According to Cornally, assessing the social dynamics of the board is essential to understanding the environment you will be entering. “Whoever has the power in a system will dominate the culture,” she says. “Whoever holds the power in the group, that will be the group dynamic. Part of due diligence is understanding who holds the power on a board.”
Cornally believes that it is hard to pick up subtleties about board culture through direct questioning. “Ask about incidents, changes or challenges and get them to tell stories about who was involved and how it went. This is about getting them to paint a social picture,” she explains. “If you do it on a transactional basis, you will not get answers. You need to be more subtle. Culture is like the fabric of an organisation, you need to join the dots.”
This means considering board rituals and routines such as the location, length and style of board meetings and their associated social events. Even the boardroom seating can indicate the way the board operates.
A different approach
When it comes to not-for-profit (NFP) or government boards, there are additional considerations. As Cameron notes: “These are very different animals to company boards.”
For a NFP, making a contribution is the main reward, so having empathy with the organisation’s mission is vital for potential directors. It is also important to check issues such as whether you will be expected to raise funds personally, make introductions for fundraising purposes or perform ‘hands on’ operational activities.
Cameron believes the common view of NFPs as ‘training grounds’ for directors is ‘unfair’ as the same requirements apply to them as a corporate board. “Having some recognised skills or expertise that is genuinely needed by the NFP is important.”
Another consideration is that NFP boards are often structured around representing different sectors or member groupings. This can “create issues of competency and group dynamics,” notes the CPA’s article on finding the right board.
As Switzer observes: “In an NFP, you are dealing with large numbers of volunteers. People are usually there due to their championing of a cause, rather than for their particular expertise such as financial skills.”
Government boards on the other hand are “very different again”, he says. They also operate with a different liability and control structure and often face a high level of scrutiny.
“You have to understand the life of a director on a government board is at the whim of the Minister,” Cameron explains. “You need to be realistic about it, because if you are not able to appoint or dismiss the CEO then it is not like a company board at all.”
When every other box is ticked, it can be worth taking a moment to do a little bit of self-assessment. “You need to take a long hard look at yourself,” Bowen counsels. “Ask yourself: ‘Can I make a real contribution?’ and ‘What do I want to achieve?’.”
Bowen believes questions can make a big difference to the eventual success or failure of a directorship.
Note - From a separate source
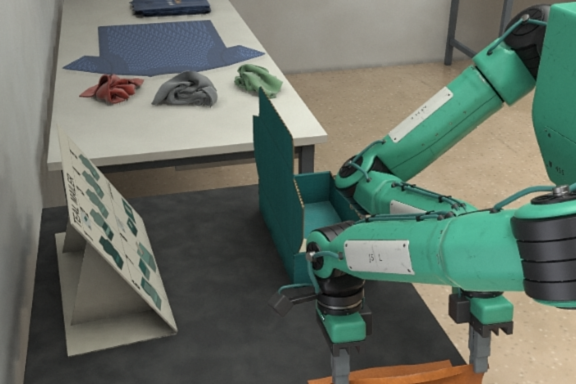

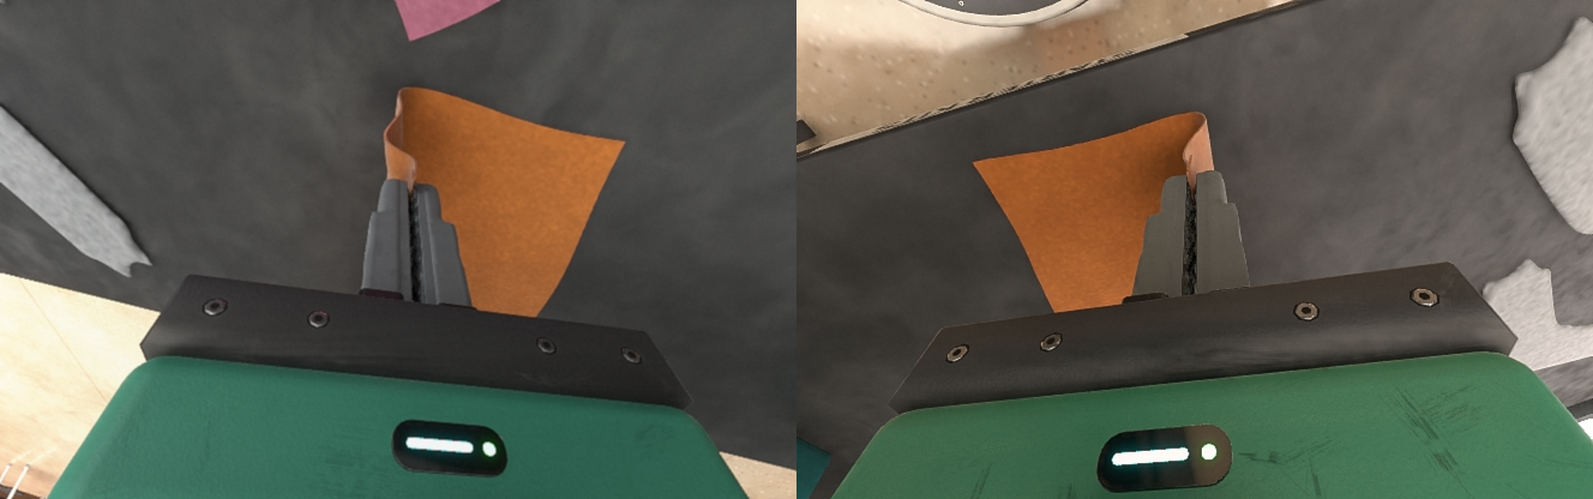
Her view also highlights the importance of asking about the role you will be expected to play on the board.
According to the CPA’s article on finding the right board, potential directors should ensure that the “expectations of you (and in particular, the expertise you bring and time you can commit) matches what you believe you can contribute”.
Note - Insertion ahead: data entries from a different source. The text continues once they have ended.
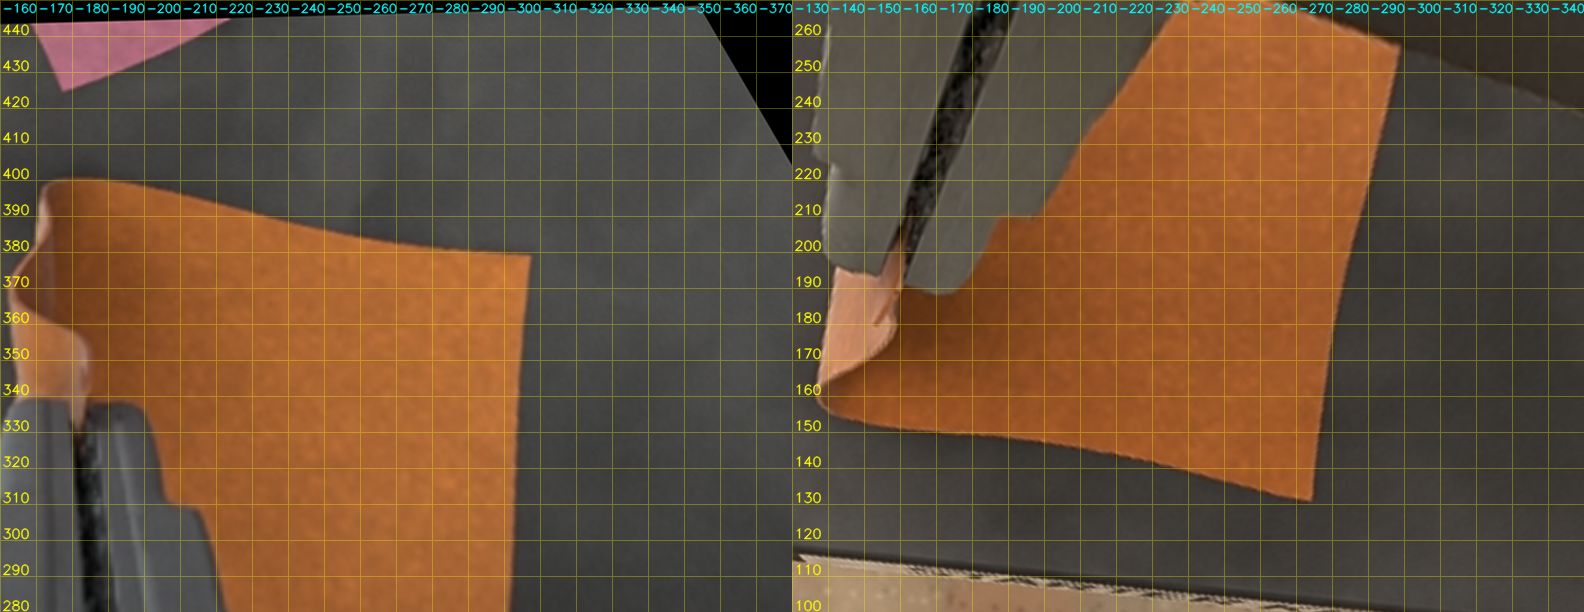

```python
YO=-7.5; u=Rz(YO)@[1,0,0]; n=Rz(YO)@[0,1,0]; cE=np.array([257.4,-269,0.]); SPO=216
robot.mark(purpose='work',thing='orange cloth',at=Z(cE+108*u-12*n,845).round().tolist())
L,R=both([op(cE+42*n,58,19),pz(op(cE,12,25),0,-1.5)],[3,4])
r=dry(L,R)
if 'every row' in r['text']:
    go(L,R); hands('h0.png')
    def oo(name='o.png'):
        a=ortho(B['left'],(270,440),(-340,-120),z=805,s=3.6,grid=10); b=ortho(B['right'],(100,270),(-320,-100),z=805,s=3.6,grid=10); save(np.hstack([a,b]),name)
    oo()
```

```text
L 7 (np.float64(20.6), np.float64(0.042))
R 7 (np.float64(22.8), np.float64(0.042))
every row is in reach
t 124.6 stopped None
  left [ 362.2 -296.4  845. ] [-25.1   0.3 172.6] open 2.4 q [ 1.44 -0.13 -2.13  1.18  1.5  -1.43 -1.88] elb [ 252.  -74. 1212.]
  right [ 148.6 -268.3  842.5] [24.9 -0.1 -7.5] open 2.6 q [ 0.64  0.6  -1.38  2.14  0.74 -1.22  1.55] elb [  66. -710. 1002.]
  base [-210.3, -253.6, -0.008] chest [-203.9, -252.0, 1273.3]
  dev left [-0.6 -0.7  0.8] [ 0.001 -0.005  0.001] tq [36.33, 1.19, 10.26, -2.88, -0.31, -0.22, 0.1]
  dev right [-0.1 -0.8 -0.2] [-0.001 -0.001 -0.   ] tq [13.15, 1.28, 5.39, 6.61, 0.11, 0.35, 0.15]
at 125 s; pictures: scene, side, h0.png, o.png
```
Cameron agrees that it is vital to ask why you have been approached to join the board. “If you are there to play a role in solving a problem, then you need to find that out on ‘Day minus One’, not on ‘Day Two’.”
Top 10 questions to ask before joining a board
1. What can you tell me about the business?
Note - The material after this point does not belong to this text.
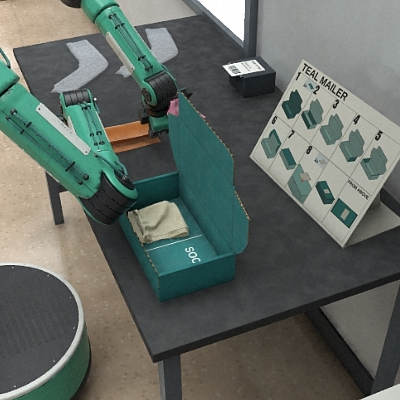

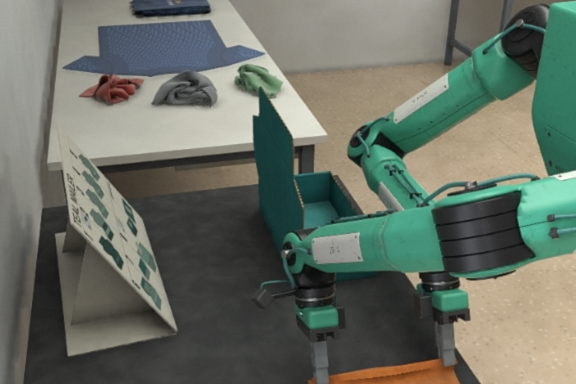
2. What is the current financial position?
3. What legal and regulatory environments does the company operate in?
4. What is the quality of the information I will be provided with?
5. What can you tell me about the board?
6. Why does the board need a new director and what is it looking for?
7. Who are the shareholders and stakeholders?
8. Why am I interested in taking this directorship?
9. What can I contribute?
10. Do I have the capacity to do the job?